Bumpy Economy Could Mean $2,400 Gold
With a presidential election and the looming fiscal cliff, as well as QE3, the dollar isn't exactly the safe currency it usually is when the world gets dicey, so it's a great time to buy some gold and silver, write Pamela and Mary Anne Aden of The Aden Forecast.
There are some telltale signs that the latest rise in gold could turn into a whopping surge.
Gold’s rise since the summer is now matching the similar time period in prior bulls when the surging rises really began. Therefore, use weakness to buy new positions, and keep the positions you have.

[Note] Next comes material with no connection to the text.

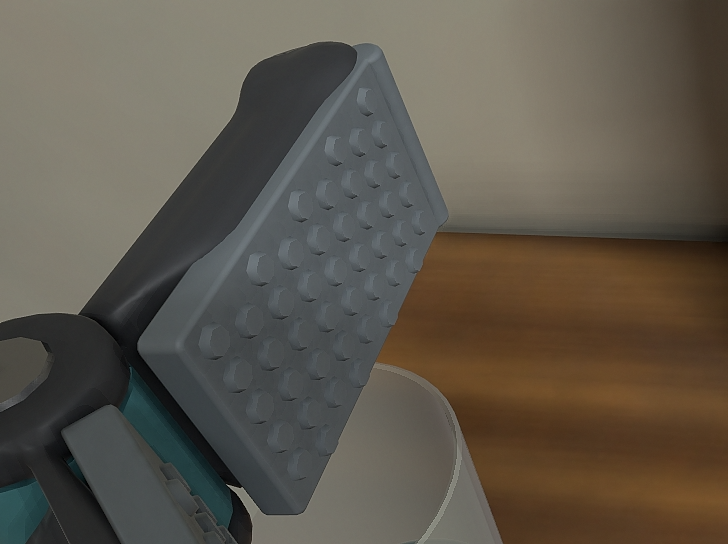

Gold rises strongly when real interest rates are negative—that is, when rates are lower than the rate of inflation. With a couple of exceptions, real interest rates have been negative since the early 2000s. And this has helped fuel a strong rise in gold since then.
The Fed’s latest actions guarantee the conditions for gold will stay bullish in the years ahead. The Fed’s going to keep interest rates super low, and inflation will pick up. It’s already happening. And this alone will keep real interest rates negative, making gold more attractive than anything we’ve seen so far.

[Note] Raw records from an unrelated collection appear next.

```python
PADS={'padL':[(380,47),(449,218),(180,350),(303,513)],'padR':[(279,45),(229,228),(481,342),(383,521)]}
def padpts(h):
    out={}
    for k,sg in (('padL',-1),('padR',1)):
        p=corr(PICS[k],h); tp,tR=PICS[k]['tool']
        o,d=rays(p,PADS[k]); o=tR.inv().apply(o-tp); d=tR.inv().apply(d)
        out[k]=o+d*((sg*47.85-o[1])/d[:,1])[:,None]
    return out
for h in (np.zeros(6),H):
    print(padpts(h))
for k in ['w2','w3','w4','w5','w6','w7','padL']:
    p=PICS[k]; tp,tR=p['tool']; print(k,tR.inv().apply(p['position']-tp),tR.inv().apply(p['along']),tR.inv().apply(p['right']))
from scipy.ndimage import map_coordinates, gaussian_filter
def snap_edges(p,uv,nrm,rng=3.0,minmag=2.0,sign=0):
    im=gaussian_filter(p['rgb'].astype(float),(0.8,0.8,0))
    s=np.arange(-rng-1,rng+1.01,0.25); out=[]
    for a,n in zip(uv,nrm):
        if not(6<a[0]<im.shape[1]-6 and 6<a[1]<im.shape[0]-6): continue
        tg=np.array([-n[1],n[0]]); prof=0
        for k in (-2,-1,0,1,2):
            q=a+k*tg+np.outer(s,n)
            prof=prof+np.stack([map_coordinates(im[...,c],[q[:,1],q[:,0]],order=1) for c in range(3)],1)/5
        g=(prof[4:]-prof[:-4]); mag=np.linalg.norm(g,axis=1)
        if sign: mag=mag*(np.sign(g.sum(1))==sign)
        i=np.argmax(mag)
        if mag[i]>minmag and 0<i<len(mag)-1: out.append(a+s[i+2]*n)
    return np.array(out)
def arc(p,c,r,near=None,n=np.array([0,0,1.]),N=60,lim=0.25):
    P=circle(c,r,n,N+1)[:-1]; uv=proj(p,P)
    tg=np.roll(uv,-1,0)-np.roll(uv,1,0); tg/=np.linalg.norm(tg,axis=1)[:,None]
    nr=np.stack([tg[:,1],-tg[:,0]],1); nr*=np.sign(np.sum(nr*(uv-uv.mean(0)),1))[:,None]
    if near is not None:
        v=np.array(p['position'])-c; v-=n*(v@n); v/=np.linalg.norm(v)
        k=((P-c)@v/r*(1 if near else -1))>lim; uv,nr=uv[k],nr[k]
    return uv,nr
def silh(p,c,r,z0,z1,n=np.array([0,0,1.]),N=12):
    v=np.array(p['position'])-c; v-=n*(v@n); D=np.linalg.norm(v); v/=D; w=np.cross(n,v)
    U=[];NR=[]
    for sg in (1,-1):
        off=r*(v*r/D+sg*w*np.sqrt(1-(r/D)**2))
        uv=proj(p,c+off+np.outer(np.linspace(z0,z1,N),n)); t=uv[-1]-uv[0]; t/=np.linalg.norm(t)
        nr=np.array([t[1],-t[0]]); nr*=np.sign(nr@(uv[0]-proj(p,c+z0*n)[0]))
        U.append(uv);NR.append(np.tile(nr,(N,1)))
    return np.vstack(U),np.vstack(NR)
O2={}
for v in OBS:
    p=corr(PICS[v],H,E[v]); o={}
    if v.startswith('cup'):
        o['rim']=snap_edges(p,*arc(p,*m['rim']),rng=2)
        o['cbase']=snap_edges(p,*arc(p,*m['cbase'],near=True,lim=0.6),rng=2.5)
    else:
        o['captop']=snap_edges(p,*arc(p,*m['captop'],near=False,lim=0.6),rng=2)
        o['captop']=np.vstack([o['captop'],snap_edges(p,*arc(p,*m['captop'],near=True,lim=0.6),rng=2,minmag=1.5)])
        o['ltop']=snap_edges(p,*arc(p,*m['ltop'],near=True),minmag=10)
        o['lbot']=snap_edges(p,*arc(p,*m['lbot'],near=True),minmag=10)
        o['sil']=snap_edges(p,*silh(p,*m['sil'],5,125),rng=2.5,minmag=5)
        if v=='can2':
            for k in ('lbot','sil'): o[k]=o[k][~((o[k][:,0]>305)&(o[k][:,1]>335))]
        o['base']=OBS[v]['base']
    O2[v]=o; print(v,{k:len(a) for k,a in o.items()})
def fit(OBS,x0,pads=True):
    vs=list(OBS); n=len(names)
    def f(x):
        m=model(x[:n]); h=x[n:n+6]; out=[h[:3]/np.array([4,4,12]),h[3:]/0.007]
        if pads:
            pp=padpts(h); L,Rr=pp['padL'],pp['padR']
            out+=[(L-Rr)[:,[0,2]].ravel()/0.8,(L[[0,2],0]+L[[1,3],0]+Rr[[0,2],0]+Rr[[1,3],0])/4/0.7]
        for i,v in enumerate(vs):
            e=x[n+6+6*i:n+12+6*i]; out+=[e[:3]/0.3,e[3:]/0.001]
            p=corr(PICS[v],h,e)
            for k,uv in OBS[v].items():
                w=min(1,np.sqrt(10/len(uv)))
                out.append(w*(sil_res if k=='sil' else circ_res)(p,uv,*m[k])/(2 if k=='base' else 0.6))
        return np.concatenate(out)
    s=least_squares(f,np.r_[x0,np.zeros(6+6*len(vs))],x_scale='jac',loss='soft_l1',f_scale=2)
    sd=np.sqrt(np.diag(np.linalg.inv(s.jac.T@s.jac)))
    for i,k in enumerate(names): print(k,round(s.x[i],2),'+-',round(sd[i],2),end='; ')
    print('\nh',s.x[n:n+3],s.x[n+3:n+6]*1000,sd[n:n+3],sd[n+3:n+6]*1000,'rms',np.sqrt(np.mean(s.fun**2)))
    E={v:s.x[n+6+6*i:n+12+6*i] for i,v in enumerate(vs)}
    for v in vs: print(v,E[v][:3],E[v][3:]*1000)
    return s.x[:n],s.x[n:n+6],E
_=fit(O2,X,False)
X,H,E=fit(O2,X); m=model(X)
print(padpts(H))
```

For now, our strategy is essentially the same. Keep the positions you have...and continue buying gold.
Gold and silver are up nicely since the summer lows. Silver and gold shares are up well over 30%. Gold is up about 16%, nearing the $1,800 level, while hitting another record high in euro terms in recent weeks.
When you consider that the current bull market has risen 660% compared to the 1970s bull of 2,300%, you could see what we mean.